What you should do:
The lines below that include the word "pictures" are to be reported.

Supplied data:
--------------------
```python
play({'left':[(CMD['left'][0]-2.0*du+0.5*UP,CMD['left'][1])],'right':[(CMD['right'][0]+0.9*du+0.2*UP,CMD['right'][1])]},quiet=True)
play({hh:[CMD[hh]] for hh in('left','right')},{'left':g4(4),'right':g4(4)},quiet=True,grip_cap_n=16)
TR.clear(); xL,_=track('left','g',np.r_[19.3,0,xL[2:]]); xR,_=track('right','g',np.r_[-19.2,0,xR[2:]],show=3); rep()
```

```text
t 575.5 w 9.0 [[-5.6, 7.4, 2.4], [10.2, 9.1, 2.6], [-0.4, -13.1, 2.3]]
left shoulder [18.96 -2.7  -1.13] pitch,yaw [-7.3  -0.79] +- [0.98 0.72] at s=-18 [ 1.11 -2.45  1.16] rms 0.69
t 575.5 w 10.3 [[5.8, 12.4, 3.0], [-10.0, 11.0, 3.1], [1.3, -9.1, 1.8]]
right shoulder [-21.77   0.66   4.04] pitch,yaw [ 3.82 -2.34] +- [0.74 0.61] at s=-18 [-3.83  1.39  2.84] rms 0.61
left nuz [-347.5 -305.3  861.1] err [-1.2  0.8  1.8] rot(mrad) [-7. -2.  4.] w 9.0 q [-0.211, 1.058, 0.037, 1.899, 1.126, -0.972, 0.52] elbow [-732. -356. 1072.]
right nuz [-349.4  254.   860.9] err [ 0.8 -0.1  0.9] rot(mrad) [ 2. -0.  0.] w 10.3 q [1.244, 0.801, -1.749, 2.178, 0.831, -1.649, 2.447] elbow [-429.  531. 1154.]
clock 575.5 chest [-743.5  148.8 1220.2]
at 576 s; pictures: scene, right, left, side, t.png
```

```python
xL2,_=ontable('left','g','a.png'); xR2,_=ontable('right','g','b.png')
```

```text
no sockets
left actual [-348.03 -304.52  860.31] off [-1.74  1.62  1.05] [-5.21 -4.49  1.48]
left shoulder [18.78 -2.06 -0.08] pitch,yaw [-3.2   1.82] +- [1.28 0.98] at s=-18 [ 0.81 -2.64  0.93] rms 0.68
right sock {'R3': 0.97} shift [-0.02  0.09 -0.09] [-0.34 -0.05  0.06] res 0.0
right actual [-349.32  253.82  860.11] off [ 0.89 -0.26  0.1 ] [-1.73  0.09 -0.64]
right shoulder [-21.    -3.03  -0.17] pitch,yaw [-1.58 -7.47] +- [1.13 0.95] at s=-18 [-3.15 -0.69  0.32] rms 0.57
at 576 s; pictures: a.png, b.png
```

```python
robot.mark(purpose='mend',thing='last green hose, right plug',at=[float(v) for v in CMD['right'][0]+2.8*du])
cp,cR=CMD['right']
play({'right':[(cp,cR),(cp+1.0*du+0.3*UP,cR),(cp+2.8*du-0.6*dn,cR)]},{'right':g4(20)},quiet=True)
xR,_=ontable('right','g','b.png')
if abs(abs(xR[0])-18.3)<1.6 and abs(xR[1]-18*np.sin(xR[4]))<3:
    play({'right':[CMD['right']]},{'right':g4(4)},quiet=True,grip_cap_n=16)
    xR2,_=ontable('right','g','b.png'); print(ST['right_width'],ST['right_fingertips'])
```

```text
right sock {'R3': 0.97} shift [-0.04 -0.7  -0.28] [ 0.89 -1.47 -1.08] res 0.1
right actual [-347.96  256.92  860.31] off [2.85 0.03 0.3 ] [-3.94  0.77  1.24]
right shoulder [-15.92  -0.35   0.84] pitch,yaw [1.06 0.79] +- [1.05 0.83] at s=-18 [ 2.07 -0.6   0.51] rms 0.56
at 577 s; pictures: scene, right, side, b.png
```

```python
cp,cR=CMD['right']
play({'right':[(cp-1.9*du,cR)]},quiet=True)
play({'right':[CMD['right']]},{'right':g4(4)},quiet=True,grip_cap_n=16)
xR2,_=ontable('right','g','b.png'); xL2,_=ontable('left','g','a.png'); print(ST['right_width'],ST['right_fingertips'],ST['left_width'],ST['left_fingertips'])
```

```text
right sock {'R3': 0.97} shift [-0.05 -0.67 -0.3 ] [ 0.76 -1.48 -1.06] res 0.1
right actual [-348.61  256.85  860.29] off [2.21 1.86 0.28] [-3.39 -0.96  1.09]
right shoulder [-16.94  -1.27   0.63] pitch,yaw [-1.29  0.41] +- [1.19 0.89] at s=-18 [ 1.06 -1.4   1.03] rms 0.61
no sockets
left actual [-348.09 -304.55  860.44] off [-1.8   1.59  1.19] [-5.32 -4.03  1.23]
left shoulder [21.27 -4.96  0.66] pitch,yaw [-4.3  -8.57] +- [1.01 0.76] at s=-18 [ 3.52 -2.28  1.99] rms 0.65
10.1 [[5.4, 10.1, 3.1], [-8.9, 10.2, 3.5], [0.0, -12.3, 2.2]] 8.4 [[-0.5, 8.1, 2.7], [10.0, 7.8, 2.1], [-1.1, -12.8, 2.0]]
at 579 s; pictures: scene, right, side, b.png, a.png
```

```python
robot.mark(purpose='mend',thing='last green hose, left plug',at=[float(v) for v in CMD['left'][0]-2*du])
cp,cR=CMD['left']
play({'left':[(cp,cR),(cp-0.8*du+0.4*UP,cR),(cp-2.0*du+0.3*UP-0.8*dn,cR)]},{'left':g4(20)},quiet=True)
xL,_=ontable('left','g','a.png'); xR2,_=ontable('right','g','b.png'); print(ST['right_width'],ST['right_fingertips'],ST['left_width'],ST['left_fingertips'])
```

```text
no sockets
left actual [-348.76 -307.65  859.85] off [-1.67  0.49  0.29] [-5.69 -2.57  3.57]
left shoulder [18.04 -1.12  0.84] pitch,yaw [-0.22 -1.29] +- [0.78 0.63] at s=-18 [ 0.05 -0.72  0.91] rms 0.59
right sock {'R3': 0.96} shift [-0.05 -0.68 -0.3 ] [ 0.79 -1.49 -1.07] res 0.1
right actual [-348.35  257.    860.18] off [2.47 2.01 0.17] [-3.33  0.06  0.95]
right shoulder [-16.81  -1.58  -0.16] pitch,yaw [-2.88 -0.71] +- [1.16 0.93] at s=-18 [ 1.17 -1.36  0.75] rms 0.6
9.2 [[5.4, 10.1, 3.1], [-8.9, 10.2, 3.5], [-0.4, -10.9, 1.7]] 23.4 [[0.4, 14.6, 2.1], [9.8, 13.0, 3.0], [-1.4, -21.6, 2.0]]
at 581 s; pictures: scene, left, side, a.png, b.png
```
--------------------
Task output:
at 576 s; pictures: scene, right, left, side, t.png
at 576 s; pictures: a.png, b.png
at 577 s; pictures: scene, right, side, b.png
at 579 s; pictures: scene, right, side, b.png, a.png
at 581 s; pictures: scene, left, side, a.png, b.png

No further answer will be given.